While I am a huge minis fan, I think whether you use them and a grid should depend entirely on if the encounter actually benefits from them. Back when I ran a celtic-themed campaign there were plenty of times when the characters were wandering through a forest, and I would roll for random encounters. If something did happen, I would have to stop the game, draw out a section of forest (trees included), have them place their characters, then monsters, then roll for initiative, then finally get to the actual encounter.
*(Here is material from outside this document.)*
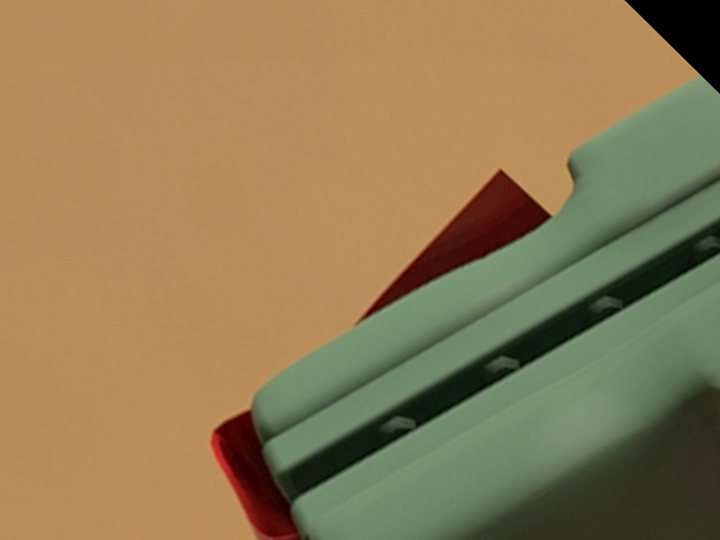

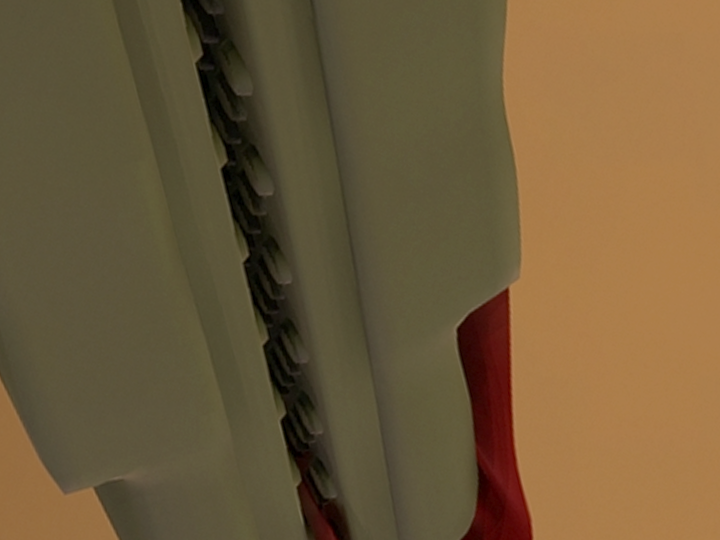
Frankly the whole setup process was anticlimactic and a bit tedious. Knowing where trees, hills, rocks, etc were located was good for forced movement powers, positioning, cover from ranged attacks, and more...but in hindsight I could have just as easily told them that ranged attacks are at a -2 and that their speed is halved due to all the brush and other obstacles, in essence "tagging" the environment as you would in FATE. Avoiding the map would also maintain momentum by telling them that they have just been ambushed by cockatrices, and that they should really roll for initiative.
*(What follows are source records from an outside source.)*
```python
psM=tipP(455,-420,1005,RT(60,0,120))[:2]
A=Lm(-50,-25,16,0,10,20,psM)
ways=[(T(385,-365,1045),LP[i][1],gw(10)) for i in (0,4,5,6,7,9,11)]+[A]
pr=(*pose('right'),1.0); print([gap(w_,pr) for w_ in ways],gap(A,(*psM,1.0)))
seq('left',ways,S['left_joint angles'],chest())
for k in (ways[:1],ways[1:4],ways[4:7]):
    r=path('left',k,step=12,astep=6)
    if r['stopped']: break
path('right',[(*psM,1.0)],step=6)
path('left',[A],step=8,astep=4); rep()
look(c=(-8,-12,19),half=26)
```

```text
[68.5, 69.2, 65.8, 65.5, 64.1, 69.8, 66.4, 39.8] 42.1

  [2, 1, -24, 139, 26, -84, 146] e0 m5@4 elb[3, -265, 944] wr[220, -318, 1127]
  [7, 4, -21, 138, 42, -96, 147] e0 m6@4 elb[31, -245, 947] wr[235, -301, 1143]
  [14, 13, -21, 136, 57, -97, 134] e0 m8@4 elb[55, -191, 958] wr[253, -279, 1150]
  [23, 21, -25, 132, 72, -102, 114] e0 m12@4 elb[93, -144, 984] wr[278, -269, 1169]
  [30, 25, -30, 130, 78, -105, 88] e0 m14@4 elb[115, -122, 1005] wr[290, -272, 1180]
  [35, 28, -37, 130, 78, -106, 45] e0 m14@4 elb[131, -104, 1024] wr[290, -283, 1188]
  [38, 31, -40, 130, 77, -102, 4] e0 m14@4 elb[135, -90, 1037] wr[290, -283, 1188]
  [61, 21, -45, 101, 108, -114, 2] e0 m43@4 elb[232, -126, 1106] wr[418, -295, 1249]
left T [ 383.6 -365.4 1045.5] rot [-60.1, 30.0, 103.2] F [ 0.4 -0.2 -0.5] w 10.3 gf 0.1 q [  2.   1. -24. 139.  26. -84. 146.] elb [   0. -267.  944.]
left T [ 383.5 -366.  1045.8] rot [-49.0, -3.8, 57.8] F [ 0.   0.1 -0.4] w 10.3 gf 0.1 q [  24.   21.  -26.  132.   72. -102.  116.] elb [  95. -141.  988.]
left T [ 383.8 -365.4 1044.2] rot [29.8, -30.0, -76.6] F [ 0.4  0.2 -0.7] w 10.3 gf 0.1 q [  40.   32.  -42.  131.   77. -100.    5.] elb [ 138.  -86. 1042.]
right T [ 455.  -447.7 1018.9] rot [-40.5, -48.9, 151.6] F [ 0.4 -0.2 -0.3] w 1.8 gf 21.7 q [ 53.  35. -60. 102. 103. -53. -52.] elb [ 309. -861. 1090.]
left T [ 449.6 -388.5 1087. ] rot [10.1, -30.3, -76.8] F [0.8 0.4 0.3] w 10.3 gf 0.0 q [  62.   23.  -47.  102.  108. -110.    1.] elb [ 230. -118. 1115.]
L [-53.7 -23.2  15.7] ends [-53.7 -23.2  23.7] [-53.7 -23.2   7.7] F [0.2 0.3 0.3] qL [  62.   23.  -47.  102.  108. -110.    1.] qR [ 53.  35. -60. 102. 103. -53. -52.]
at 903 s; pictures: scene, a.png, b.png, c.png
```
Another instance where I can see avoiding the map would be handy is when you are trying to freak out your players and/or run sequential combat challenges. When I tried to run Expedition to Castle Ravenloft, there were too many instances where the players would move, get into a fight, move, get into a fight, etc, so I spent a lot of time wiping down the map, drawing new terrain, and rolling new initiatives. Again, it got tedious, and the map gave them a good indication of where everything was.

Had I avoided using the map I felt that I could have immersed them more in the horror, not only because I would not have had to stop to draw things out, but the lack of map would have made them unsure of their surroundings (as well as allowing me to "cheat" if they tried to flee). Also not using exact minis meant that I could have described a monster and allowed them to mentally fill in the details on their own.

Where I think minis and maps can be really shine is for battles with varied terrain and things to manipulate. For example most of Keep on the Shadowfell did not really need a map. You could easily used abstracted movement to allow players to take a move action to close the distance with the kobolds, hide behind terrain, or just get really far away, and then just gone from there. Now the last battle with Kalarel? You had a blood pool, portal, stairs, pillars, etc to fiddle with, as well as a variety of monsters, so I think it was more worth it to use a map.

I have been using this approach in my current campaign to great effect, so am hoping that based on the poll results that WotC creates some decent rules for abstracting gridless combat.

{ 1 comments... read them below or add one }

  1. This is one of the places where virtual tabletops shine. I use Maptool, and I have a number of maps I've collected from various sources. When I need an ad-hoc encounter I can pull one out, throw on some tokens and we go.